Natürlich gab es das auch schon früher: Nacktfotos, die in einer Partnerschaft oder an anderer Stelle einvernehmlich gefertigt wurden. Derartige Abbildungen führten jedoch nur in seltensten Fällen zu juristischen Auseinandersetzungen. Dies lag sicher daran, dass in der Zeit analoger Fotografie das Verbreiten derartiger Fotos deutlich schwieriger war, als es heute ist. Messengerdienste, soziale Netzwerke oder auch Videoportale, auf denen jeder Fotos und Videos hochladen kann, geben in den letzten Jahren immer wieder Anlass nicht nur zu Strafverfahren, sondern auch zu familienrechtlichen Verfahren, die ein Schmerzensgeld zum Gegenstand haben.

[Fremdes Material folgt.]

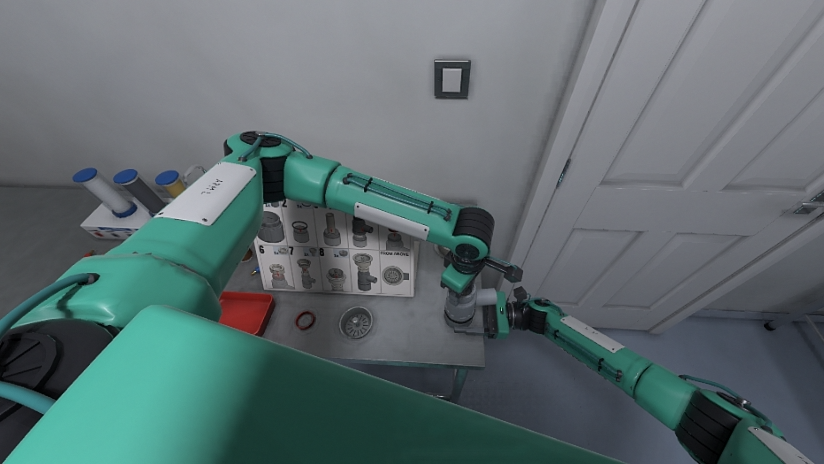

Der Beitrag gibt im Wege einer knappen Zusammenfassung einen Überblick über die Voraussetzungen und Zumessungskriterien eines derartigen Schmerzensgeldes, stellt hierzu ergangene Rechtsprechung exemplarisch vor und bietet zuletzt auch ein Antragsmuster.

I. Übliche Anspruchsgrundlagen

1. Das allgemeine Persönlichkeitsrecht als Schmerzensgeldgrundlage

2. Verletzung eines Schutzgesetzes

II. Grundlagen der Schmerzensgeldbemessung

III. Bezifferung des Antrags und (Rechtsmittel-)Beschwer

IV. Praxishilfe: Kriterienkatalog bei Nacktfoto-Schmerzensgeld

V. Rechtsprechungsübersicht

VI. Musterantrag zum Nacktfoto-Schmerzensgeld


I. Übliche Anspruchsgrundlagen

Anspruchsgrundlage des Schmerzensgeldanspruchs wegen der Verbreitung von Nacktfotografie sind § 823, § 253 Abs. 2 BGB.[1] Ist nämlich wegen einer Verletzung des Körpers, der Gesundheit, der Freiheit oder der sexuellen Selbstbestimmung Schadensersatz zu leisten, kann nach letztgenannter Norm auch wegen des Schadens, der nicht Vermögensschaden ist, eine billige Entschädigung in Geld gefordert werden. Dabei geht die Rechtsprechung ohne weiteres davon aus, dass die nicht gewollte Veröffentlichung von Nacktbildern sowohl einen Verstoß gegen § 823 Abs. 1 BGB i.V.m. Art. 1, Art. 2 Abs. 1 GG darstellen kann als auch eine Verletzung eines Schutzgesetzes nach § 823 Abs. 2 BGB, § 201a StGB bzw. § 22 KUG.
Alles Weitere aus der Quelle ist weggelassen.